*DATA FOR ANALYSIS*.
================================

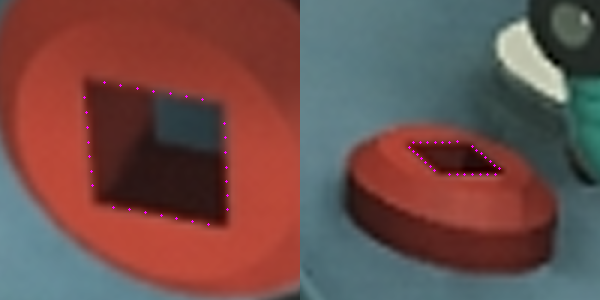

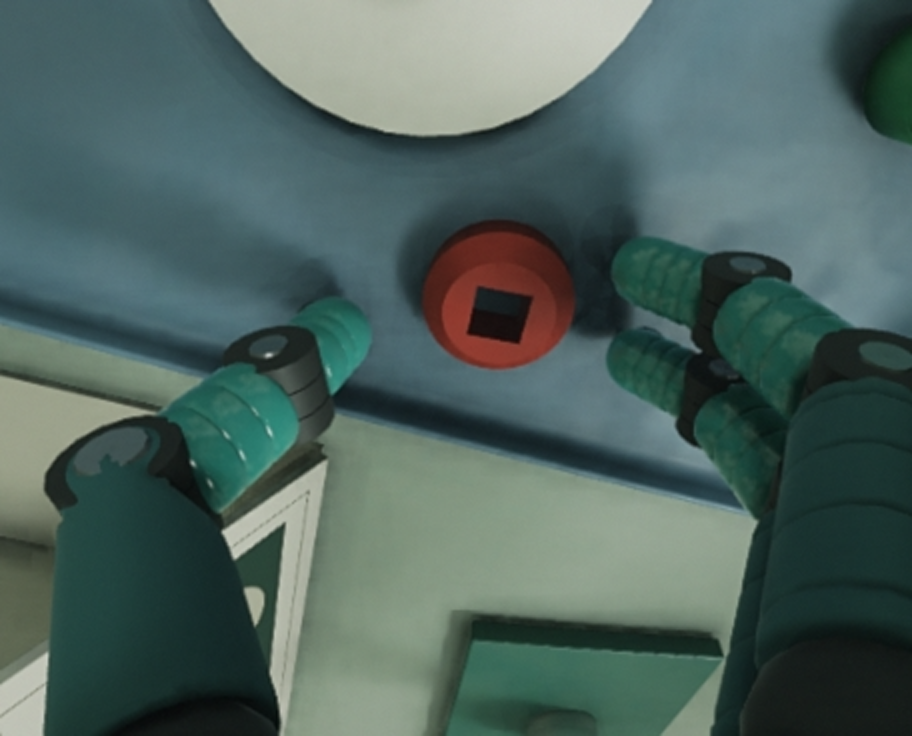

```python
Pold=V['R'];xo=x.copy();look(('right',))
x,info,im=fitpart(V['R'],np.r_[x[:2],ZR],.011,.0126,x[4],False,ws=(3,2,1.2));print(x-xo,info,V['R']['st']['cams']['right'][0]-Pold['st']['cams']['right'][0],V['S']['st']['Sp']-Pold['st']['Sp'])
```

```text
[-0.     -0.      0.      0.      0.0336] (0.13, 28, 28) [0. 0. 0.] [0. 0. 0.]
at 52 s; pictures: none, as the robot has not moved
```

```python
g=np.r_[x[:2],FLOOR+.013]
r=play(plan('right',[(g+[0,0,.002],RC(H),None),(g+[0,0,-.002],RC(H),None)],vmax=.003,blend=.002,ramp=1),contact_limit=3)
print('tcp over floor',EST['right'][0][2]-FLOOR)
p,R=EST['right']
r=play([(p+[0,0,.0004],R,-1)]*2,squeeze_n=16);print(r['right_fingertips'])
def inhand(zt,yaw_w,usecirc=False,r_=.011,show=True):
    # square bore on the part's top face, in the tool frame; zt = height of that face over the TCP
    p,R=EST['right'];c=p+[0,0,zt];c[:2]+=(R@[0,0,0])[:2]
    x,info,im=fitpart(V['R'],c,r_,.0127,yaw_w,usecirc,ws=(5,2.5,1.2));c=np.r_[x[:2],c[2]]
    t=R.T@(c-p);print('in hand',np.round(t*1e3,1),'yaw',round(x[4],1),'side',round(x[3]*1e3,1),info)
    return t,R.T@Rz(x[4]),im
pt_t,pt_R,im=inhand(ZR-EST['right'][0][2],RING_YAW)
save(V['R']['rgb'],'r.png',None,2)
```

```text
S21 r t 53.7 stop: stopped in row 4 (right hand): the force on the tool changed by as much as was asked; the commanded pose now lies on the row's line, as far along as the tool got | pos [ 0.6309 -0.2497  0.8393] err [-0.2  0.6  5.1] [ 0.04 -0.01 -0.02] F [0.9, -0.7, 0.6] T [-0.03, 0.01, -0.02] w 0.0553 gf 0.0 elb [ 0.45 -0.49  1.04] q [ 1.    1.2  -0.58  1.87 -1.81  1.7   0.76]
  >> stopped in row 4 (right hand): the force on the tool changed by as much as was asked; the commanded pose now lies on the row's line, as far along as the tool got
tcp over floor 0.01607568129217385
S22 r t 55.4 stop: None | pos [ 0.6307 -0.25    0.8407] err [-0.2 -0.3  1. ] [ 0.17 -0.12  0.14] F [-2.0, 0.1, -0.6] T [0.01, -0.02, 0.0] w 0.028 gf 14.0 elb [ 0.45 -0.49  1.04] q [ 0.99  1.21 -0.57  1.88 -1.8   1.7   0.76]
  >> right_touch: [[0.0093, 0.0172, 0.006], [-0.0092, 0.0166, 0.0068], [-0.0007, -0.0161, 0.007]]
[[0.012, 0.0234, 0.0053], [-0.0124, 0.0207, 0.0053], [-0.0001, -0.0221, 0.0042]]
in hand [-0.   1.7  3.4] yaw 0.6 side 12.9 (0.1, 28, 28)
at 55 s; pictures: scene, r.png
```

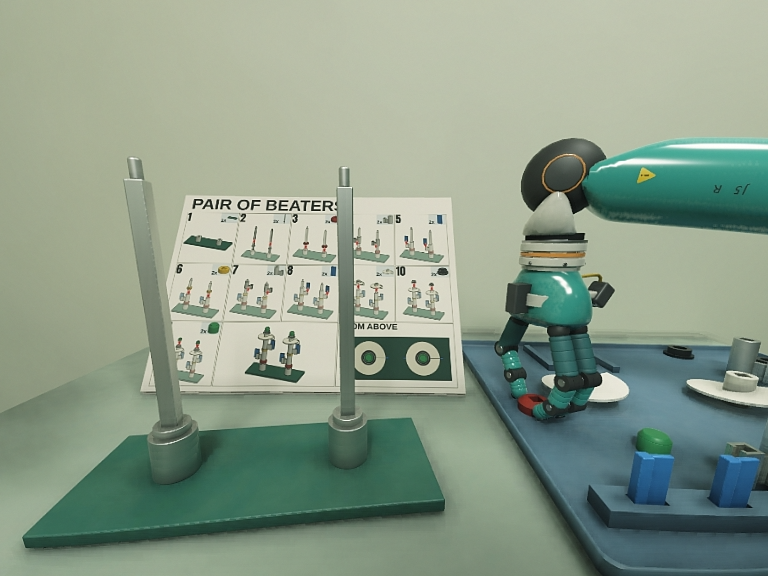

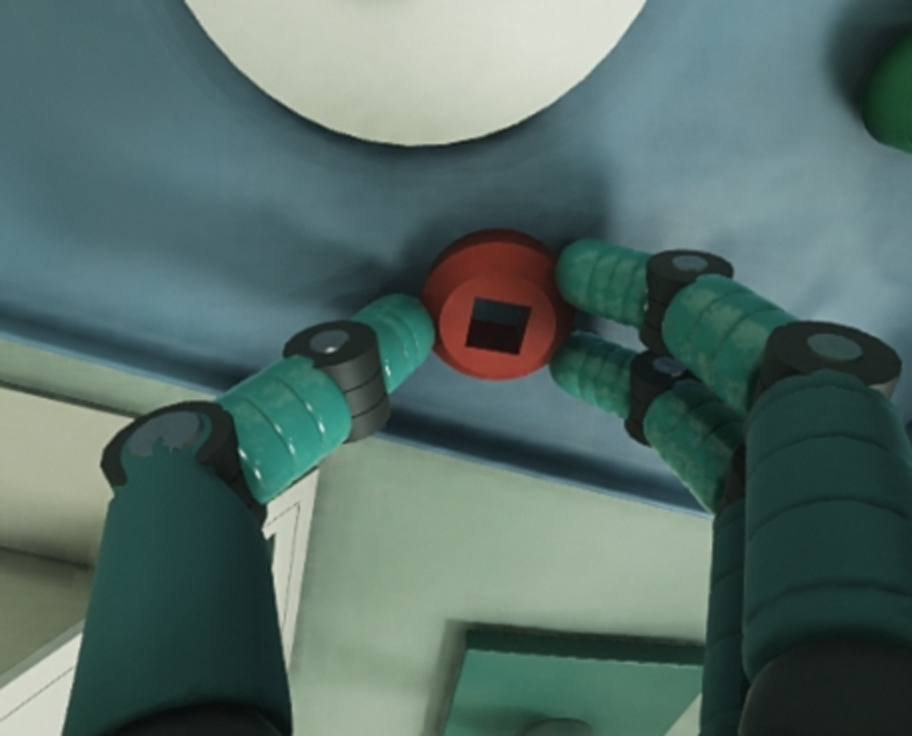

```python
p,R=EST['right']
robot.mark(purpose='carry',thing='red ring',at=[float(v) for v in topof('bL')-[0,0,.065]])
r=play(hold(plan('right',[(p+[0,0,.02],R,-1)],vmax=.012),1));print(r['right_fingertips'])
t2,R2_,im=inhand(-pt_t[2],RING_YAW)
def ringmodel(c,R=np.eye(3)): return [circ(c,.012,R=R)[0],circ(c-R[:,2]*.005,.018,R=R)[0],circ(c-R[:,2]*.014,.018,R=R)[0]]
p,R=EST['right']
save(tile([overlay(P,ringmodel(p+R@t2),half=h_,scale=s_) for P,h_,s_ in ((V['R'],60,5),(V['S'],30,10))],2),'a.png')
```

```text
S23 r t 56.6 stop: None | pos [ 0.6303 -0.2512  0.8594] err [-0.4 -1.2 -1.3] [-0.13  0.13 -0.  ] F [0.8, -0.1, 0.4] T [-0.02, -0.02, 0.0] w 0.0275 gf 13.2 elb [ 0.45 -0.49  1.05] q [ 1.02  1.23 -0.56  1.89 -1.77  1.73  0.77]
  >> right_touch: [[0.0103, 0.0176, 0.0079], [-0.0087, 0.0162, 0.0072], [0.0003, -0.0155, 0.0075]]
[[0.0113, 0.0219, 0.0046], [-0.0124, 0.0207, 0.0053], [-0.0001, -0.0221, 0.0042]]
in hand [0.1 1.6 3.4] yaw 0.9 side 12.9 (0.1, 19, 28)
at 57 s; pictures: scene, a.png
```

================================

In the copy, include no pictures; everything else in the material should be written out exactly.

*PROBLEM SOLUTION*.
```python
Pold=V['R'];xo=x.copy();look(('right',))
x,info,im=fitpart(V['R'],np.r_[x[:2],ZR],.011,.0126,x[4],False,ws=(3,2,1.2));print(x-xo,info,V['R']['st']['cams']['right'][0]-Pold['st']['cams']['right'][0],V['S']['st']['Sp']-Pold['st']['Sp'])
```

```text
[-0.     -0.      0.      0.      0.0336] (0.13, 28, 28) [0. 0. 0.] [0. 0. 0.]
at 52 s; pictures: none, as the robot has not moved
```

```python
g=np.r_[x[:2],FLOOR+.013]
r=play(plan('right',[(g+[0,0,.002],RC(H),None),(g+[0,0,-.002],RC(H),None)],vmax=.003,blend=.002,ramp=1),contact_limit=3)
print('tcp over floor',EST['right'][0][2]-FLOOR)
p,R=EST['right']
r=play([(p+[0,0,.0004],R,-1)]*2,squeeze_n=16);print(r['right_fingertips'])
def inhand(zt,yaw_w,usecirc=False,r_=.011,show=True):
    # square bore on the part's top face, in the tool frame; zt = height of that face over the TCP
    p,R=EST['right'];c=p+[0,0,zt];c[:2]+=(R@[0,0,0])[:2]
    x,info,im=fitpart(V['R'],c,r_,.0127,yaw_w,usecirc,ws=(5,2.5,1.2));c=np.r_[x[:2],c[2]]
    t=R.T@(c-p);print('in hand',np.round(t*1e3,1),'yaw',round(x[4],1),'side',round(x[3]*1e3,1),info)
    return t,R.T@Rz(x[4]),im
pt_t,pt_R,im=inhand(ZR-EST['right'][0][2],RING_YAW)
save(V['R']['rgb'],'r.png',None,2)
```

```text
S21 r t 53.7 stop: stopped in row 4 (right hand): the force on the tool changed by as much as was asked; the commanded pose now lies on the row's line, as far along as the tool got | pos [ 0.6309 -0.2497  0.8393] err [-0.2  0.6  5.1] [ 0.04 -0.01 -0.02] F [0.9, -0.7, 0.6] T [-0.03, 0.01, -0.02] w 0.0553 gf 0.0 elb [ 0.45 -0.49  1.04] q [ 1.    1.2  -0.58  1.87 -1.81  1.7   0.76]
  >> stopped in row 4 (right hand): the force on the tool changed by as much as was asked; the commanded pose now lies on the row's line, as far along as the tool got
tcp over floor 0.01607568129217385
S22 r t 55.4 stop: None | pos [ 0.6307 -0.25    0.8407] err [-0.2 -0.3  1. ] [ 0.17 -0.12  0.14] F [-2.0, 0.1, -0.6] T [0.01, -0.02, 0.0] w 0.028 gf 14.0 elb [ 0.45 -0.49  1.04] q [ 0.99  1.21 -0.57  1.88 -1.8   1.7   0.76]
  >> right_touch: [[0.0093, 0.0172, 0.006], [-0.0092, 0.0166, 0.0068], [-0.0007, -0.0161, 0.007]]
[[0.012, 0.0234, 0.0053], [-0.0124, 0.0207, 0.0053], [-0.0001, -0.0221, 0.0042]]
in hand [-0.   1.7  3.4] yaw 0.6 side 12.9 (0.1, 28, 28)
at 55 s; pictures: scene, r.png
```



```python
p,R=EST['right']
robot.mark(purpose='carry',thing='red ring',at=[float(v) for v in topof('bL')-[0,0,.065]])
r=play(hold(plan('right',[(p+[0,0,.02],R,-1)],vmax=.012),1));print(r['right_fingertips'])
t2,R2_,im=inhand(-pt_t[2],RING_YAW)
def ringmodel(c,R=np.eye(3)): return [circ(c,.012,R=R)[0],circ(c-R[:,2]*.005,.018,R=R)[0],circ(c-R[:,2]*.014,.018,R=R)[0]]
p,R=EST['right']
save(tile([overlay(P,ringmodel(p+R@t2),half=h_,scale=s_) for P,h_,s_ in ((V['R'],60,5),(V['S'],30,10))],2),'a.png')
```

```text
S23 r t 56.6 stop: None | pos [ 0.6303 -0.2512  0.8594] err [-0.4 -1.2 -1.3] [-0.13  0.13 -0.  ] F [0.8, -0.1, 0.4] T [-0.02, -0.02, 0.0] w 0.0275 gf 13.2 elb [ 0.45 -0.49  1.05] q [ 1.02  1.23 -0.56  1.89 -1.77  1.73  0.77]
  >> right_touch: [[0.0103, 0.0176, 0.0079], [-0.0087, 0.0162, 0.0072], [0.0003, -0.0155, 0.0075]]
[[0.0113, 0.0219, 0.0046], [-0.0124, 0.0207, 0.0053], [-0.0001, -0.0221, 0.0042]]
in hand [0.1 1.6 3.4] yaw 0.9 side 12.9 (0.1, 19, 28)
at 57 s; pictures: scene, a.png
```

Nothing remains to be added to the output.